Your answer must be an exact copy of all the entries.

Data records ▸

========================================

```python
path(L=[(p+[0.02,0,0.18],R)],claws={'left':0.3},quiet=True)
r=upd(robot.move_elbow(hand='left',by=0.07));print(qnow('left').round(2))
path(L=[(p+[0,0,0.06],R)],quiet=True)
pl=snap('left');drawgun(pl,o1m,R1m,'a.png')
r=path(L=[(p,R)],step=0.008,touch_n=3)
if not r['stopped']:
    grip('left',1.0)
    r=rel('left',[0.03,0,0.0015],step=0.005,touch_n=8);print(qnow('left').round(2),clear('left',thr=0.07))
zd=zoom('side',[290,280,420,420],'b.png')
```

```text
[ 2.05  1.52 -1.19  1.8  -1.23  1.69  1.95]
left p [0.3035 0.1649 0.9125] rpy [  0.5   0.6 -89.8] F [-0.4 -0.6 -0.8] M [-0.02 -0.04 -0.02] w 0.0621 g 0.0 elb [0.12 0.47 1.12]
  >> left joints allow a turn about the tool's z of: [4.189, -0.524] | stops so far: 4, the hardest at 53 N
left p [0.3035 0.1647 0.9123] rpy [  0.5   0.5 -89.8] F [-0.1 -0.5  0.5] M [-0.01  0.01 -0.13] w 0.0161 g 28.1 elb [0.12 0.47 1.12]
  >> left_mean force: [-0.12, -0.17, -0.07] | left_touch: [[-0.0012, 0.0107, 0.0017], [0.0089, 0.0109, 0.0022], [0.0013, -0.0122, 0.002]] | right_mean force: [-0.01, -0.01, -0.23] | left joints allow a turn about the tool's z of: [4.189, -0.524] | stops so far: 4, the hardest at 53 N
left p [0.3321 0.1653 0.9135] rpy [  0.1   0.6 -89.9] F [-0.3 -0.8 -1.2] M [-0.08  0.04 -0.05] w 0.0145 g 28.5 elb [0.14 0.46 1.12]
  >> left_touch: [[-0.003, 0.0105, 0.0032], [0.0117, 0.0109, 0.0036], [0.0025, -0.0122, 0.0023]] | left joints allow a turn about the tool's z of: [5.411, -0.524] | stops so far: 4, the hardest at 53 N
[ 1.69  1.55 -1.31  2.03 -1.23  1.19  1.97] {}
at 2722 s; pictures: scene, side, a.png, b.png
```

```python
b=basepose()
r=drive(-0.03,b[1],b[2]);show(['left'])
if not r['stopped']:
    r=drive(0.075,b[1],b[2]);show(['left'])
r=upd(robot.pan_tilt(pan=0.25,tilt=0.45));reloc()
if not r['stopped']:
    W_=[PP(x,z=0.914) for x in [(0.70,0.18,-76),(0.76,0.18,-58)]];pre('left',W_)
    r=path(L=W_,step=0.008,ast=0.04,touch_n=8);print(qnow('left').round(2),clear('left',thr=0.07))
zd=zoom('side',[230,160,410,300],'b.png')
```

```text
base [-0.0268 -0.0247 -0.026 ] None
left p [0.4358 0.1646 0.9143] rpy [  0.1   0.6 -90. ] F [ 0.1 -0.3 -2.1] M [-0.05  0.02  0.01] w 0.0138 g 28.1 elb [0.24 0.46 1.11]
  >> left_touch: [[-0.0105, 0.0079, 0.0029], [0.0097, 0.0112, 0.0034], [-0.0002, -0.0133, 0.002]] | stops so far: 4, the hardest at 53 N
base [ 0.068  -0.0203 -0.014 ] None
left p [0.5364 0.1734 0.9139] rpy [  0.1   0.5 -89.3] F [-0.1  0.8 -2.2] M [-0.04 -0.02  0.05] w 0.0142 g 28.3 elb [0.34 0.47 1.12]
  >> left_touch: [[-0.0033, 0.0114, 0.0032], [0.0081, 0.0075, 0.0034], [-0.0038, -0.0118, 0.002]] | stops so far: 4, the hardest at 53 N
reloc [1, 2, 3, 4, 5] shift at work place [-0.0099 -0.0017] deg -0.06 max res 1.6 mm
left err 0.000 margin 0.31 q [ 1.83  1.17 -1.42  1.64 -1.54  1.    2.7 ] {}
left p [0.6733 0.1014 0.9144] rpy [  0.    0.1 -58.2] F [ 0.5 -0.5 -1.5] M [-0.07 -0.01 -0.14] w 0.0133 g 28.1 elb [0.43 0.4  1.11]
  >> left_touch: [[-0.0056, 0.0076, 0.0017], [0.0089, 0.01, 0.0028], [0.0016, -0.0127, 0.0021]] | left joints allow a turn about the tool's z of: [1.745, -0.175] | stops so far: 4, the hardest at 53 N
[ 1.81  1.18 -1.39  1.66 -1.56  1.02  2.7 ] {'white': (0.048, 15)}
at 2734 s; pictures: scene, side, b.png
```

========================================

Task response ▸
```python
path(L=[(p+[0.02,0,0.18],R)],claws={'left':0.3},quiet=True)
r=upd(robot.move_elbow(hand='left',by=0.07));print(qnow('left').round(2))
path(L=[(p+[0,0,0.06],R)],quiet=True)
pl=snap('left');drawgun(pl,o1m,R1m,'a.png')
r=path(L=[(p,R)],step=0.008,touch_n=3)
if not r['stopped']:
    grip('left',1.0)
    r=rel('left',[0.03,0,0.0015],step=0.005,touch_n=8);print(qnow('left').round(2),clear('left',thr=0.07))
zd=zoom('side',[290,280,420,420],'b.png')
```

```text
[ 2.05  1.52 -1.19  1.8  -1.23  1.69  1.95]
left p [0.3035 0.1649 0.9125] rpy [  0.5   0.6 -89.8] F [-0.4 -0.6 -0.8] M [-0.02 -0.04 -0.02] w 0.0621 g 0.0 elb [0.12 0.47 1.12]
  >> left joints allow a turn about the tool's z of: [4.189, -0.524] | stops so far: 4, the hardest at 53 N
left p [0.3035 0.1647 0.9123] rpy [  0.5   0.5 -89.8] F [-0.1 -0.5  0.5] M [-0.01  0.01 -0.13] w 0.0161 g 28.1 elb [0.12 0.47 1.12]
  >> left_mean force: [-0.12, -0.17, -0.07] | left_touch: [[-0.0012, 0.0107, 0.0017], [0.0089, 0.0109, 0.0022], [0.0013, -0.0122, 0.002]] | right_mean force: [-0.01, -0.01, -0.23] | left joints allow a turn about the tool's z of: [4.189, -0.524] | stops so far: 4, the hardest at 53 N
left p [0.3321 0.1653 0.9135] rpy [  0.1   0.6 -89.9] F [-0.3 -0.8 -1.2] M [-0.08  0.04 -0.05] w 0.0145 g 28.5 elb [0.14 0.46 1.12]
  >> left_touch: [[-0.003, 0.0105, 0.0032], [0.0117, 0.0109, 0.0036], [0.0025, -0.0122, 0.0023]] | left joints allow a turn about the tool's z of: [5.411, -0.524] | stops so far: 4, the hardest at 53 N
[ 1.69  1.55 -1.31  2.03 -1.23  1.19  1.97] {}
at 2722 s; pictures: scene, side, a.png, b.png
```

```python
b=basepose()
r=drive(-0.03,b[1],b[2]);show(['left'])
if not r['stopped']:
    r=drive(0.075,b[1],b[2]);show(['left'])
r=upd(robot.pan_tilt(pan=0.25,tilt=0.45));reloc()
if not r['stopped']:
    W_=[PP(x,z=0.914) for x in [(0.70,0.18,-76),(0.76,0.18,-58)]];pre('left',W_)
    r=path(L=W_,step=0.008,ast=0.04,touch_n=8);print(qnow('left').round(2),clear('left',thr=0.07))
zd=zoom('side',[230,160,410,300],'b.png')
```

```text
base [-0.0268 -0.0247 -0.026 ] None
left p [0.4358 0.1646 0.9143] rpy [  0.1   0.6 -90. ] F [ 0.1 -0.3 -2.1] M [-0.05  0.02  0.01] w 0.0138 g 28.1 elb [0.24 0.46 1.11]
  >> left_touch: [[-0.0105, 0.0079, 0.0029], [0.0097, 0.0112, 0.0034], [-0.0002, -0.0133, 0.002]] | stops so far: 4, the hardest at 53 N
base [ 0.068  -0.0203 -0.014 ] None
left p [0.5364 0.1734 0.9139] rpy [  0.1   0.5 -89.3] F [-0.1  0.8 -2.2] M [-0.04 -0.02  0.05] w 0.0142 g 28.3 elb [0.34 0.47 1.12]
  >> left_touch: [[-0.0033, 0.0114, 0.0032], [0.0081, 0.0075, 0.0034], [-0.0038, -0.0118, 0.002]] | stops so far: 4, the hardest at 53 N
reloc [1, 2, 3, 4, 5] shift at work place [-0.0099 -0.0017] deg -0.06 max res 1.6 mm
left err 0.000 margin 0.31 q [ 1.83  1.17 -1.42  1.64 -1.54  1.    2.7 ] {}
left p [0.6733 0.1014 0.9144] rpy [  0.    0.1 -58.2] F [ 0.5 -0.5 -1.5] M [-0.07 -0.01 -0.14] w 0.0133 g 28.1 elb [0.43 0.4  1.11]
  >> left_touch: [[-0.0056, 0.0076, 0.0017], [0.0089, 0.01, 0.0028], [0.0016, -0.0127, 0.0021]] | left joints allow a turn about the tool's z of: [1.745, -0.175] | stops so far: 4, the hardest at 53 N
[ 1.81  1.18 -1.39  1.66 -1.56  1.02  2.7 ] {'white': (0.048, 15)}
at 2734 s; pictures: scene, side, b.png
```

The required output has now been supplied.